He wasn’t gone for long, when he came running back.

‘Stanislav’s gone.’ He paused. ‘He’s also killed the steward.’ He paused again. ‘It’s … not good.’

Mary caught his meaning better than the others. She looked at Bell’s reaction. She’d just lost her … what? Servant? Slave? Friend? Lover? And there was nothing except barely contained glee that their plans were going awry.

She knew people like that, back in London. They were the ones to avoid, the strange, dangerous ones who ended up getting locked away for the rest of their lives.

‘Then we’d better go and find him.’

28

The steward was over by the door to the bridge. And under the table. And halfway up the wall where something, some part of him, had been thrown with great force and stuck.

‘It looks like a fucking abattoir,’ said Mary, and retreated quickly, intercepting Luiza with a muttered, ‘You don’t want to go in there.’
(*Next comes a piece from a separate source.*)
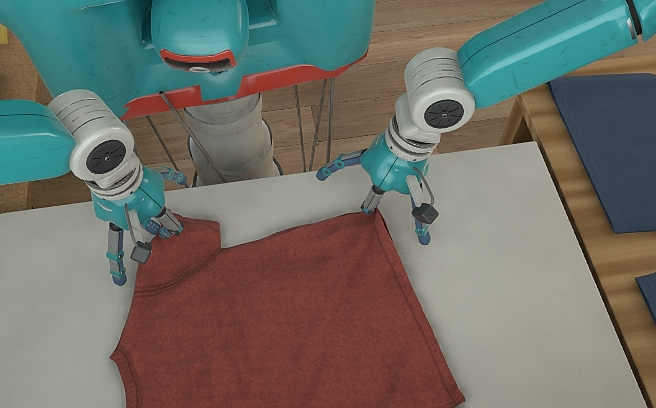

Dalip had been to an abattoir, where they killed animals to eat according to Sikh rules. Quick, clean, one cut. The room – the killing floor, because that’s what it was called – had been almost spotless. The store room was far from that.
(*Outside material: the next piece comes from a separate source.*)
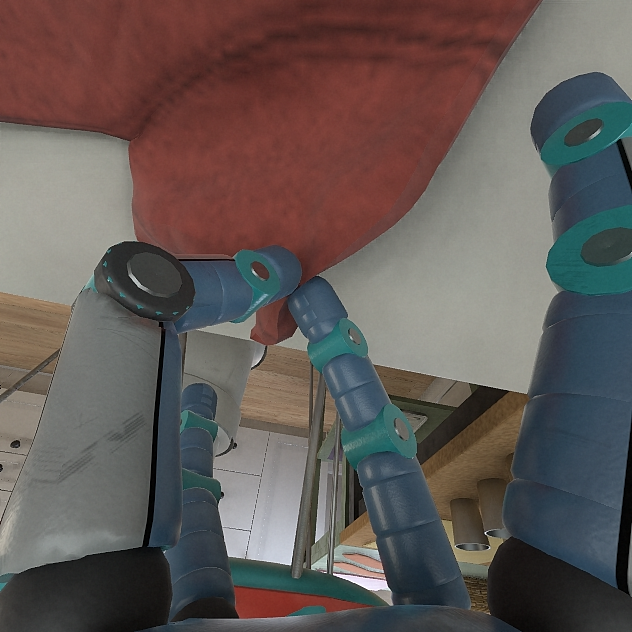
He stepped across the threshold and looked around. Stanislav could now be anywhere, either in the castle or even outside it. But he could still be here, hiding behind the barrels and the shelves, and he needed to check. The far door was still barred, but he peered into the shadows made barely lighter by the meagre lantern.

The steward had been decapitated, his head torn off with a force that was beyond human capacity. Hopefully, he’d been dead before that, because the thing that was glued to the wall was the sticky remains of his burst heart.
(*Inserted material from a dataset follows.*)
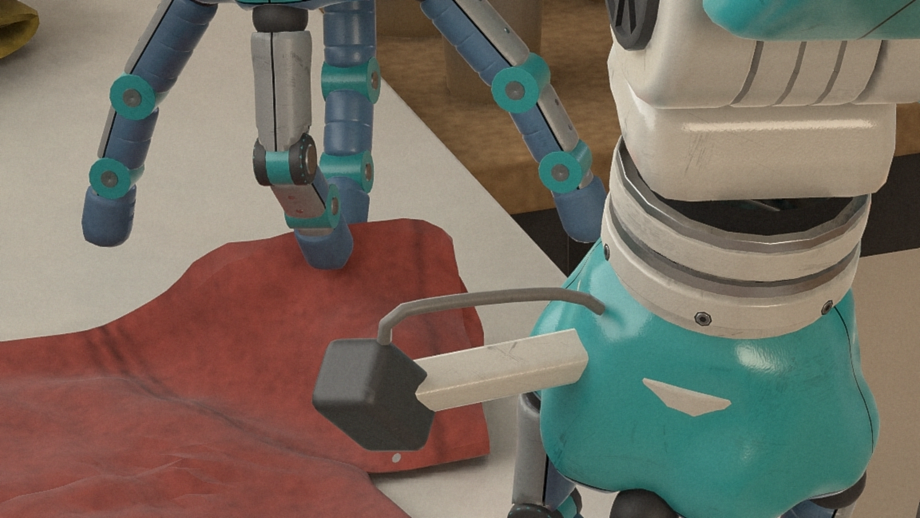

Dalip walked the room as if he was in a dream, the knife not even in his hand. What could he possibly do in the face of such primal forces except succumb? But Stanislav wasn’t there, and he stepped outside and back on to the staircase to report.

‘If he didn’t come up, he had to go down.’ He tugged at the hair on his chin. ‘We need to stay together. I think … I think he’s having some kind of psychotic episode. He was in a war where he came from, and he’s pretty much reliving it now. The very worst parts of it.’

‘Was that the guy’s head?’

Dalip nodded. ‘I don’t think Stanislav used anything but his hands to do that.’

Mary grimaced. ‘Seriously, he should be easy to find. He’ll be covered in blood, everything. Just, where the fuck are his footprints? Hand-prints? I’ve seen places where some kid got stabbed, and it’s everywhere: floors, walls, ceiling, and there’s always footprints and smears and marks on the walls where you brush against them. I mean, just look.’

Dalip did. His bare feet were leaving almost perfect dark impressions on the stonework, like a child’s printing set.

They searched the stairs, inspected the stonework, went down to the kitchen at the bottom of the tower, where their barricade was still mostly intact.

‘He can’t have come this way,’ said Dalip, rattling a big chair hard enough to make the table resting on it fall to one side. Once it had all finished moving, he added: ‘See?’

‘You climbed in the window,’ said Luiza. ‘He must have climbed out.’

‘I don’t know if he could. He doesn’t seem the climbing sort.’

‘He doesn’t seem the kind of bloke who’d rip someone’s head off, either,’ said Mary. ‘But here we are.’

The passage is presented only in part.